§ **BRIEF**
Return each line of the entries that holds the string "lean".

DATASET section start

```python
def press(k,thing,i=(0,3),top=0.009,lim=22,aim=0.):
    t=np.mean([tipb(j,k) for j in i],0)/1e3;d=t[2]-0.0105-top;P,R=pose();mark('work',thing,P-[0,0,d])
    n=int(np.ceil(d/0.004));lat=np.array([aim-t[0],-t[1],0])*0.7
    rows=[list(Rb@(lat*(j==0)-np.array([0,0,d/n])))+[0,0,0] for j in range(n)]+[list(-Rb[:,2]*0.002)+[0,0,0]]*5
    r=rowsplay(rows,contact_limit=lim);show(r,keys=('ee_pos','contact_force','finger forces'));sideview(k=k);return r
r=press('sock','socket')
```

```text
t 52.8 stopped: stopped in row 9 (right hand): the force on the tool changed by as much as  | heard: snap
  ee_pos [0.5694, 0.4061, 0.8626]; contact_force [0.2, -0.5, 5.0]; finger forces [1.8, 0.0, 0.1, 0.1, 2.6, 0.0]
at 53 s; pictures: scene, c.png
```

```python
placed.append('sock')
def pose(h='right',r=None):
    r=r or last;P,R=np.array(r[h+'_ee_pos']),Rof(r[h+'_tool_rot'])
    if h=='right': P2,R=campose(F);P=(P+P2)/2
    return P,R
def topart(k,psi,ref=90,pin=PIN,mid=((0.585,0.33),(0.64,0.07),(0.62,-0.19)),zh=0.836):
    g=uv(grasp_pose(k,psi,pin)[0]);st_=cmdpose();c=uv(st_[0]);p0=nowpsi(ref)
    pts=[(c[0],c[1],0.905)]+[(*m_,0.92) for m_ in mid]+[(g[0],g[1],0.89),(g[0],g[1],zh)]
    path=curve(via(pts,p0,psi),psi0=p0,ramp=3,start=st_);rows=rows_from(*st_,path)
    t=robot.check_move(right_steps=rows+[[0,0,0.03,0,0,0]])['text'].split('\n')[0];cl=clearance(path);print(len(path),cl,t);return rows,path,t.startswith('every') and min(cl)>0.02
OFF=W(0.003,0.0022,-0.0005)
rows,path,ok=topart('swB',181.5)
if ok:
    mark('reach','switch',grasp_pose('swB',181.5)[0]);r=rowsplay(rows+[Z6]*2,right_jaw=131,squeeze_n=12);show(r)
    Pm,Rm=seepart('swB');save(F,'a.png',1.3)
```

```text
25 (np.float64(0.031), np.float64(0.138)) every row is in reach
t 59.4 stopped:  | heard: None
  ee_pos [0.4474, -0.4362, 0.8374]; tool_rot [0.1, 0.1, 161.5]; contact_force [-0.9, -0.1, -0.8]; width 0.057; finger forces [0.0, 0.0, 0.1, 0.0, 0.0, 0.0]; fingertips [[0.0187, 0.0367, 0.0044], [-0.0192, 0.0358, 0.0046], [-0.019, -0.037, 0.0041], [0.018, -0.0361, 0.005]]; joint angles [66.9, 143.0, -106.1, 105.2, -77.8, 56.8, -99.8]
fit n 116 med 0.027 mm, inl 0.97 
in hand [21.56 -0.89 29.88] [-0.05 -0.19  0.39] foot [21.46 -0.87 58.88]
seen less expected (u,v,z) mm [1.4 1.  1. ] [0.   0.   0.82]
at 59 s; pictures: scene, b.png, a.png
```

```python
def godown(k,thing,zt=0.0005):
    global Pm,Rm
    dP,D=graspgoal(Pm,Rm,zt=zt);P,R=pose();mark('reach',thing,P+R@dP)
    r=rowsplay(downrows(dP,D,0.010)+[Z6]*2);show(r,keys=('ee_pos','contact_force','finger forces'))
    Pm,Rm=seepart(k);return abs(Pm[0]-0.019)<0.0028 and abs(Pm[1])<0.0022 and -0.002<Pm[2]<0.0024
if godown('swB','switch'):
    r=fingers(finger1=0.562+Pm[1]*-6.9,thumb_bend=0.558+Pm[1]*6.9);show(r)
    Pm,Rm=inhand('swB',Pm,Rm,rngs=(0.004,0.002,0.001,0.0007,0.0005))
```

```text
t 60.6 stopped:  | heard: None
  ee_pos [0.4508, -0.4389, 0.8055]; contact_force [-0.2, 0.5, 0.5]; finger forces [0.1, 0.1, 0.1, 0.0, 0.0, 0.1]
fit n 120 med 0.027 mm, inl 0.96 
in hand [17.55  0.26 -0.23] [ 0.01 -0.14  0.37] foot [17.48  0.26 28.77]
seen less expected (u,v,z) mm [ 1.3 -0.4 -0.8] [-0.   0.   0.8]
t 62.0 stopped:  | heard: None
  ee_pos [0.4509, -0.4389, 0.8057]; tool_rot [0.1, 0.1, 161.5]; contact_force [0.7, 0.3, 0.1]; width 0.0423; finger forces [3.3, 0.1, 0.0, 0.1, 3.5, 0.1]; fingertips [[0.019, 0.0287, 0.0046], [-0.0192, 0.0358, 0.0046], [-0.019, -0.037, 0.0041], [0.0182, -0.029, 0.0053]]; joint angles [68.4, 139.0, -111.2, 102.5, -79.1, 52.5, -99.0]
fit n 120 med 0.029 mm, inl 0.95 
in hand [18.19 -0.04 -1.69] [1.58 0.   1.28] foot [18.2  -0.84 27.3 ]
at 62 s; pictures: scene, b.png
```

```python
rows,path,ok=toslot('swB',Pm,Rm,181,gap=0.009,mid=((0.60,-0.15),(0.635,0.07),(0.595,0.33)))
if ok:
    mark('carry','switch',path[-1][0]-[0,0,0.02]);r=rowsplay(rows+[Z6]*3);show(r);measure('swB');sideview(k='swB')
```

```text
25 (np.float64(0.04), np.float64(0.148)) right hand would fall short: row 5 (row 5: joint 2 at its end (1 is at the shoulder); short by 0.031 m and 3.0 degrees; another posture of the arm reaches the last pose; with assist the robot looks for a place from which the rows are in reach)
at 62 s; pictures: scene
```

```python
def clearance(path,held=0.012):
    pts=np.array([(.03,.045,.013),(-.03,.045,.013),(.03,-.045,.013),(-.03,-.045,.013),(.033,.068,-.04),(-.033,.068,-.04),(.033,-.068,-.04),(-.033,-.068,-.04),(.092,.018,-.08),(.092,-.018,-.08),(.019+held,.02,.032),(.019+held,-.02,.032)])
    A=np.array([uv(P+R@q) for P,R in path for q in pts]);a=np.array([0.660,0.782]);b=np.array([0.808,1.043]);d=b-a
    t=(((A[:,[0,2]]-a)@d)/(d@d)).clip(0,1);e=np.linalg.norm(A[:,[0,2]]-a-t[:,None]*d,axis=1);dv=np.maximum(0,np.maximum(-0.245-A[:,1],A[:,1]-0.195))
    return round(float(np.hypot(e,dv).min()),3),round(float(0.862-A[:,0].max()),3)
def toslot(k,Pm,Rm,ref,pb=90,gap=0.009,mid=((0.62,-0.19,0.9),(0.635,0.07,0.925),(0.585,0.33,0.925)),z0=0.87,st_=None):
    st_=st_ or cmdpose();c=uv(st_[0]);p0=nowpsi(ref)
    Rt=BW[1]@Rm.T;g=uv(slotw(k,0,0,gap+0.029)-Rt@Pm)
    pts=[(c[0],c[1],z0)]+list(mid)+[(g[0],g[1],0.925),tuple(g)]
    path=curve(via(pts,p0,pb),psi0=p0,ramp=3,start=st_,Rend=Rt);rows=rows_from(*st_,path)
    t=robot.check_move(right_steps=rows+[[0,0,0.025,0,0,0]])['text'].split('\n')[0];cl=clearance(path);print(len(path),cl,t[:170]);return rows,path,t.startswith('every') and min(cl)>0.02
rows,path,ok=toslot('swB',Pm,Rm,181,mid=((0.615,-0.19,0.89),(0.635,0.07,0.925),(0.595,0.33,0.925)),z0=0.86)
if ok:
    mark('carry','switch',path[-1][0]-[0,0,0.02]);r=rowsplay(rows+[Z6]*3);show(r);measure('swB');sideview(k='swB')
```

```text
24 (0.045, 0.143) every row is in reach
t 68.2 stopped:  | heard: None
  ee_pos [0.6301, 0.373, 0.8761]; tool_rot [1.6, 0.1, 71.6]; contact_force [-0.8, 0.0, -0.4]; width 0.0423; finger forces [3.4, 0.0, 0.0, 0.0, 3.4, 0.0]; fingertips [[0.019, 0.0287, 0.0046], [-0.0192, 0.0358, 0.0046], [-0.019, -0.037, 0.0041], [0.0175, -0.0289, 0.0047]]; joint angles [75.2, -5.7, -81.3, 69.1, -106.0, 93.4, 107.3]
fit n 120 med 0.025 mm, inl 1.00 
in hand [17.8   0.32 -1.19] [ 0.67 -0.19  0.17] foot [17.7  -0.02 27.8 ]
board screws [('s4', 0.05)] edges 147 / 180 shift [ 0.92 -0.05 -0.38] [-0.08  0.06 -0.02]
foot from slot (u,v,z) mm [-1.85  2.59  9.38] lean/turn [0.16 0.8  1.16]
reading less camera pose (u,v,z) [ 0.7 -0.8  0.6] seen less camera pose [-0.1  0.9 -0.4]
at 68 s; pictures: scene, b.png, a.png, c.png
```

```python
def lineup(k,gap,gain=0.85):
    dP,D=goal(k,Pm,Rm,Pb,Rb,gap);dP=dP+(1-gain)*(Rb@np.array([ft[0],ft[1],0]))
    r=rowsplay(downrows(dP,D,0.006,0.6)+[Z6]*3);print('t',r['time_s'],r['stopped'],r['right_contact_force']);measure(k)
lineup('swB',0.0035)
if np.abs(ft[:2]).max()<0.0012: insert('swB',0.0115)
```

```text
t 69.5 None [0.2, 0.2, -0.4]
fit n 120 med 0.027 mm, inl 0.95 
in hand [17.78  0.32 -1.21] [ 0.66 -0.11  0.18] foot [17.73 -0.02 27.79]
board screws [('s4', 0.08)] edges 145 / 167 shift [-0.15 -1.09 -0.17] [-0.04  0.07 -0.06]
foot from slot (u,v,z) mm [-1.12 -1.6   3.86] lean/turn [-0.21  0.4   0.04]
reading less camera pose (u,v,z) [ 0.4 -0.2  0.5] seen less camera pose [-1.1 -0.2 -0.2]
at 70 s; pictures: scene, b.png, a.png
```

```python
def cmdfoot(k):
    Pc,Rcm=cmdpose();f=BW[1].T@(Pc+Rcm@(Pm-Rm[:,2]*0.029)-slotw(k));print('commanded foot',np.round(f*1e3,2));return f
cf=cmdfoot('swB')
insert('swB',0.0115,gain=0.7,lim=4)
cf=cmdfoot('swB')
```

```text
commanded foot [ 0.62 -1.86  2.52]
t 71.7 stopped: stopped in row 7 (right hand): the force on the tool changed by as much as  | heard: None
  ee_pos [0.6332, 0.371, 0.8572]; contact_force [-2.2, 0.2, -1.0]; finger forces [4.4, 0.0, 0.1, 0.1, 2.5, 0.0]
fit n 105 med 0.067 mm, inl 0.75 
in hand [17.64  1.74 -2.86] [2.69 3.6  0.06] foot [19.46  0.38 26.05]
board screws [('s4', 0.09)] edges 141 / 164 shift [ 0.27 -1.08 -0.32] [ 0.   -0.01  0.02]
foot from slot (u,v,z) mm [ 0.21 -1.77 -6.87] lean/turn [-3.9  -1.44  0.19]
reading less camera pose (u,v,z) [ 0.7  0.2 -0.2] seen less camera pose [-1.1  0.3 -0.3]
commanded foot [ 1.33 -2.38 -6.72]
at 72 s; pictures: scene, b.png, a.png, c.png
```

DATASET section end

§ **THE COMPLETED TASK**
foot from slot (u,v,z) mm [-1.85  2.59  9.38] lean/turn [0.16 0.8  1.16]
foot from slot (u,v,z) mm [-1.12 -1.6   3.86] lean/turn [-0.21  0.4   0.04]
foot from slot (u,v,z) mm [ 0.21 -1.77 -6.87] lean/turn [-3.9  -1.44  0.19]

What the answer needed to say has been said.